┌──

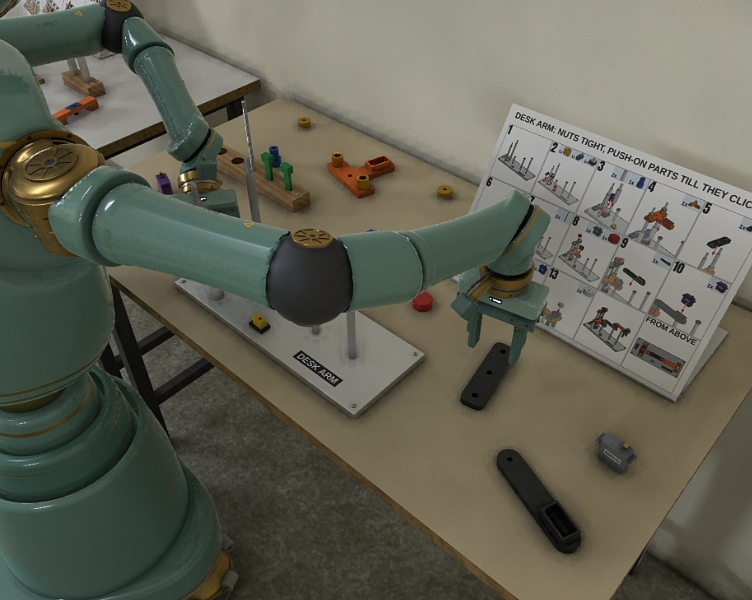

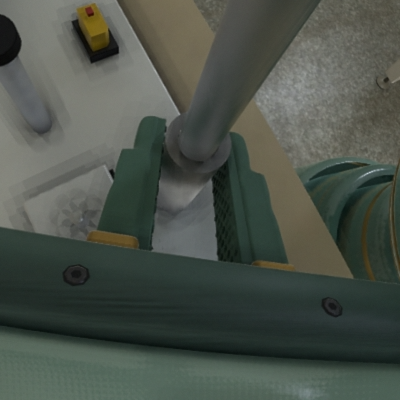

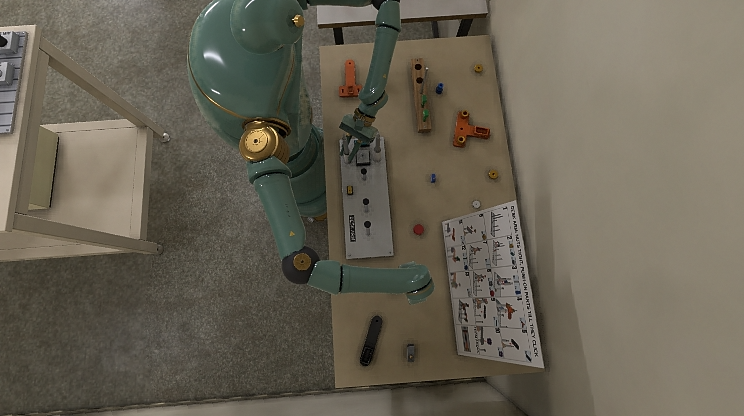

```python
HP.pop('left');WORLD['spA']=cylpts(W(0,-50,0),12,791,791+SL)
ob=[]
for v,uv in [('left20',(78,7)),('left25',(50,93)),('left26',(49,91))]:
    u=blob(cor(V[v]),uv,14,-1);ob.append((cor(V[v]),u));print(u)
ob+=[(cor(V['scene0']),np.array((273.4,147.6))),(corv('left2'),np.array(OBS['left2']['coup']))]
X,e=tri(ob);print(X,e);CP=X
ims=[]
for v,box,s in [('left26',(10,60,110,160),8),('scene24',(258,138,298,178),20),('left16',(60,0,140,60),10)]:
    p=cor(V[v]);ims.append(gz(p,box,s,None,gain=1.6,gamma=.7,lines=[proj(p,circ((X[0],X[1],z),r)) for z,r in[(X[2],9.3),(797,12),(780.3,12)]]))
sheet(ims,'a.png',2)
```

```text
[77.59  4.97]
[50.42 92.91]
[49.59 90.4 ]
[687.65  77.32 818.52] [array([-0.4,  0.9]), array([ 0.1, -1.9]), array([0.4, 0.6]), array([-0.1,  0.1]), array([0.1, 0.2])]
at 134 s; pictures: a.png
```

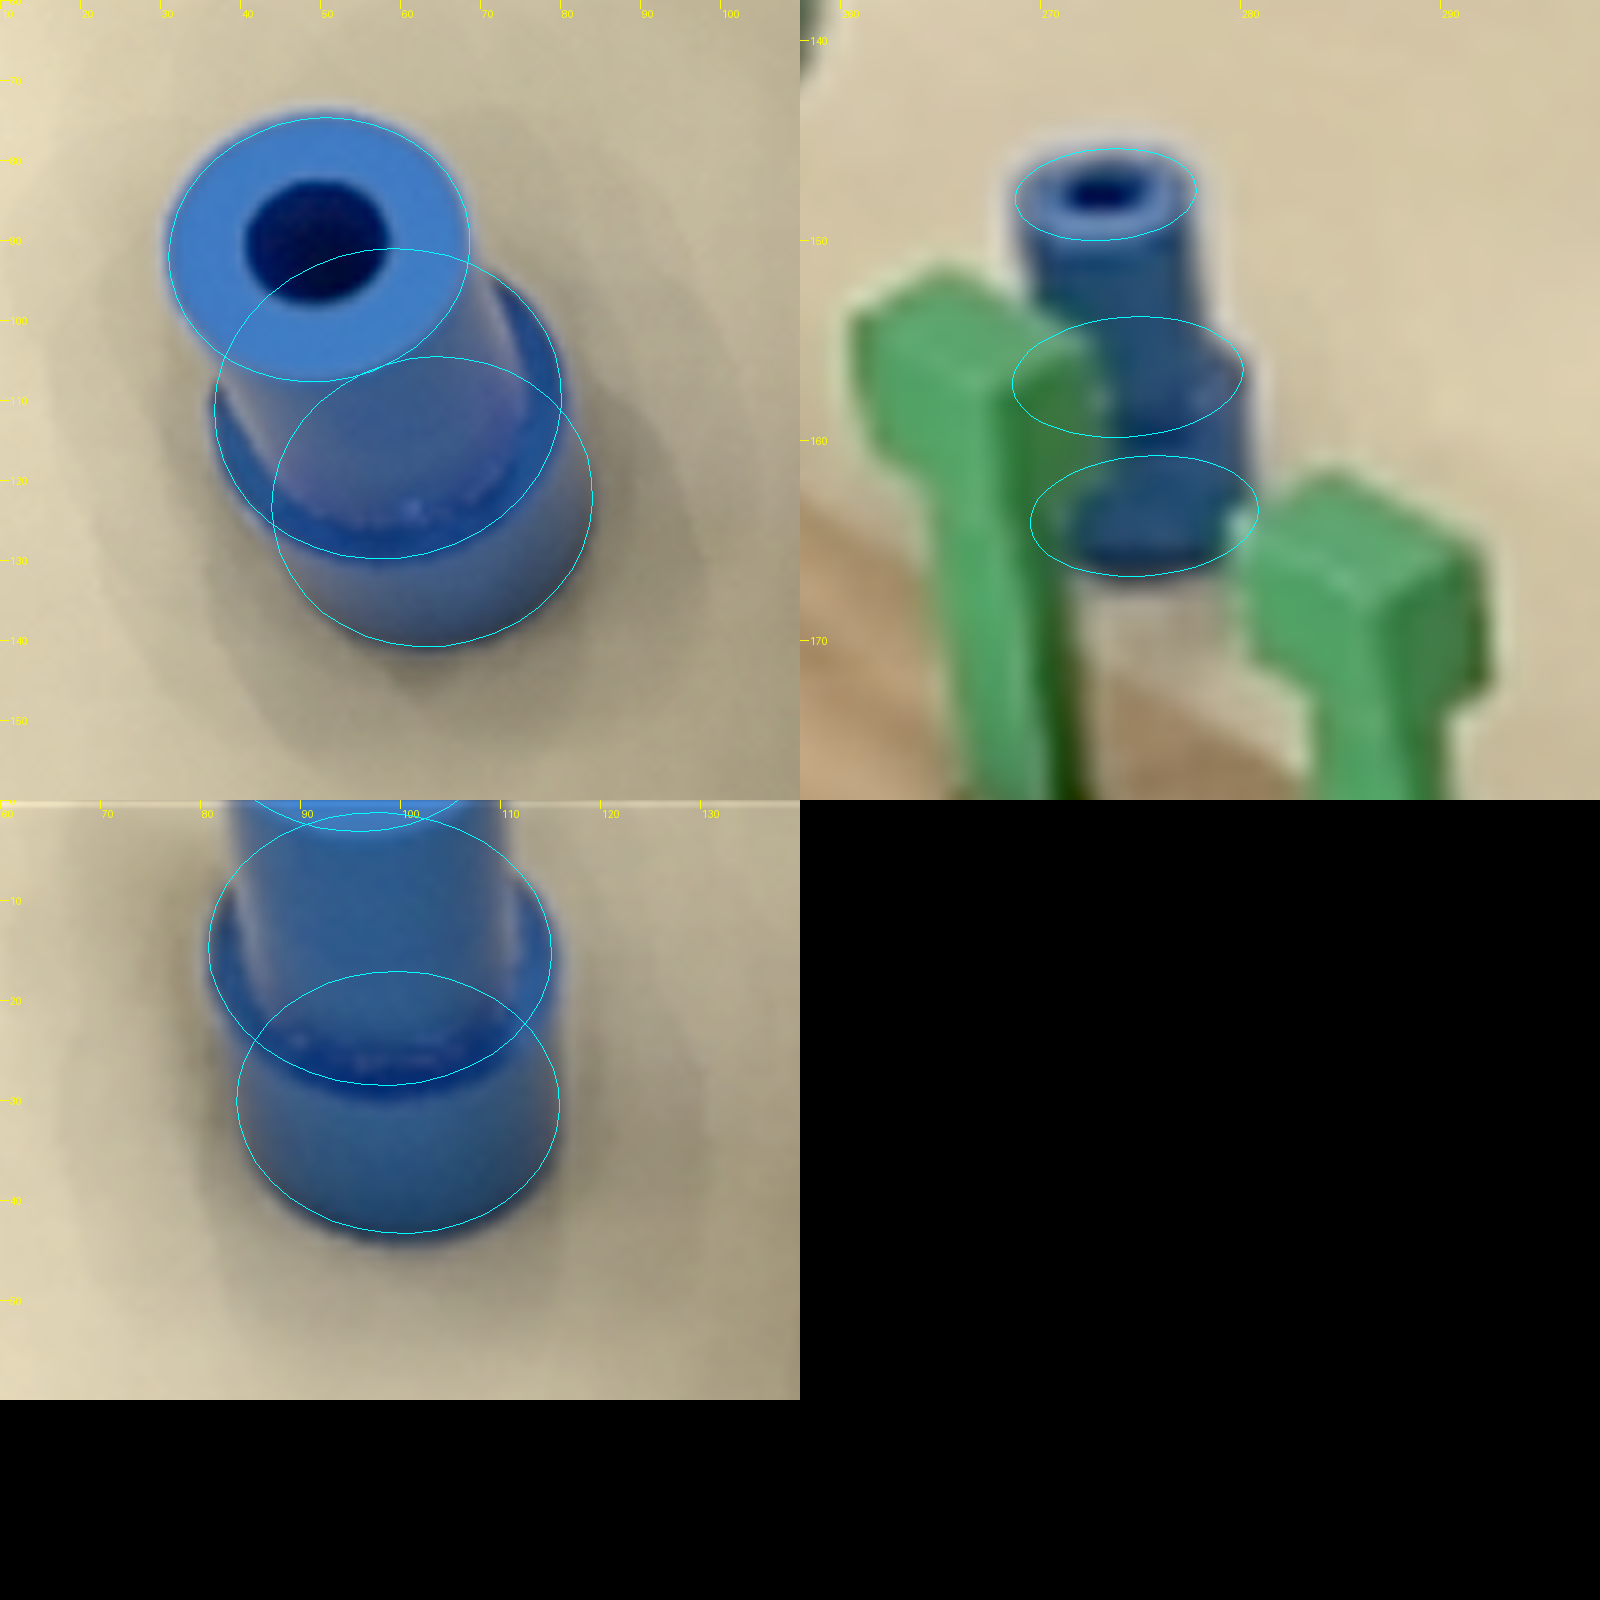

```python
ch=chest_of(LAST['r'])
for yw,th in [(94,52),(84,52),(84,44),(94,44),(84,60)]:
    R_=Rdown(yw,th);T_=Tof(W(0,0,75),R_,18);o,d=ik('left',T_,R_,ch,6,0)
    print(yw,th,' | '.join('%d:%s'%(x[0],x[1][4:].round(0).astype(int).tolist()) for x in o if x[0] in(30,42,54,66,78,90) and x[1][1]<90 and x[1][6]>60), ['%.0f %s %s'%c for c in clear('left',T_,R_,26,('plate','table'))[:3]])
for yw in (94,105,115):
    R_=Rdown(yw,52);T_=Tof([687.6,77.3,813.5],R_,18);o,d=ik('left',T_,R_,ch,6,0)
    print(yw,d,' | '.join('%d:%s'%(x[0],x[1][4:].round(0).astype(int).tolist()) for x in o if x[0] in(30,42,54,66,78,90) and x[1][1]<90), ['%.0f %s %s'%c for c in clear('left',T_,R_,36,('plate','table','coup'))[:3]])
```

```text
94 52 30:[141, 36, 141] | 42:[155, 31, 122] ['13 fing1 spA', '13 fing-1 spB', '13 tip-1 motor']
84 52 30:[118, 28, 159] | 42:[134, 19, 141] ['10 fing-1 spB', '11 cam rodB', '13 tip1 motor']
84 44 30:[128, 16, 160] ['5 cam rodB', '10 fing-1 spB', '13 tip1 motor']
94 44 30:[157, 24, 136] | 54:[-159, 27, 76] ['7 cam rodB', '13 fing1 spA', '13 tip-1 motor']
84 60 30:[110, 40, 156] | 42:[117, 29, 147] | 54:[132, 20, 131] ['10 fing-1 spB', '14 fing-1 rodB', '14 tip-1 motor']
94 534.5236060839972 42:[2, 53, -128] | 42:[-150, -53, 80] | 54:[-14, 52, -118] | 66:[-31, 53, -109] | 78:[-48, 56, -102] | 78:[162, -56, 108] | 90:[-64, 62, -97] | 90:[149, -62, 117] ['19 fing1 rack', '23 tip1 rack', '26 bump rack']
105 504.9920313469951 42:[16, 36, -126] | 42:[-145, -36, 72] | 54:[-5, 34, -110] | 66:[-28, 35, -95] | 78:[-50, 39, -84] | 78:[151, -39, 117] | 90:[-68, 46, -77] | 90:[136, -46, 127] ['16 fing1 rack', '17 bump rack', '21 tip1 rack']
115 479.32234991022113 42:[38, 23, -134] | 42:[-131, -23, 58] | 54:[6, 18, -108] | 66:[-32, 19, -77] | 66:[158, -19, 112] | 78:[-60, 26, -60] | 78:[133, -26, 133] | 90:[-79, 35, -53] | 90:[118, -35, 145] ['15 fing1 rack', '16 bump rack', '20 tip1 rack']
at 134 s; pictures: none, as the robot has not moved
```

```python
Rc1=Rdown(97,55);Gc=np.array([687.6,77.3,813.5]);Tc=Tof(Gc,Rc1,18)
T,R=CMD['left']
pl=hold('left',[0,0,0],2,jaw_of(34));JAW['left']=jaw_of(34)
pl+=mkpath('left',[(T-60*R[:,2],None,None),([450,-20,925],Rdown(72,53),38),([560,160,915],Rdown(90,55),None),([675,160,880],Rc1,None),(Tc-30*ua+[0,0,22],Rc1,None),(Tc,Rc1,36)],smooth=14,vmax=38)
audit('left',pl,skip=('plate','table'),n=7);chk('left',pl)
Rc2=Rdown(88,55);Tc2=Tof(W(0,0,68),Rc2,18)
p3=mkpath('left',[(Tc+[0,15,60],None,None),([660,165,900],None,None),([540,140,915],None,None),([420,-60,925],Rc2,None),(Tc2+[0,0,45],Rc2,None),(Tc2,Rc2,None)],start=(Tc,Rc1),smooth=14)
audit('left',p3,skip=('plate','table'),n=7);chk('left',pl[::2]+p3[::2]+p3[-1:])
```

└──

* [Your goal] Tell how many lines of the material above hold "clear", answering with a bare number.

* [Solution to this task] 2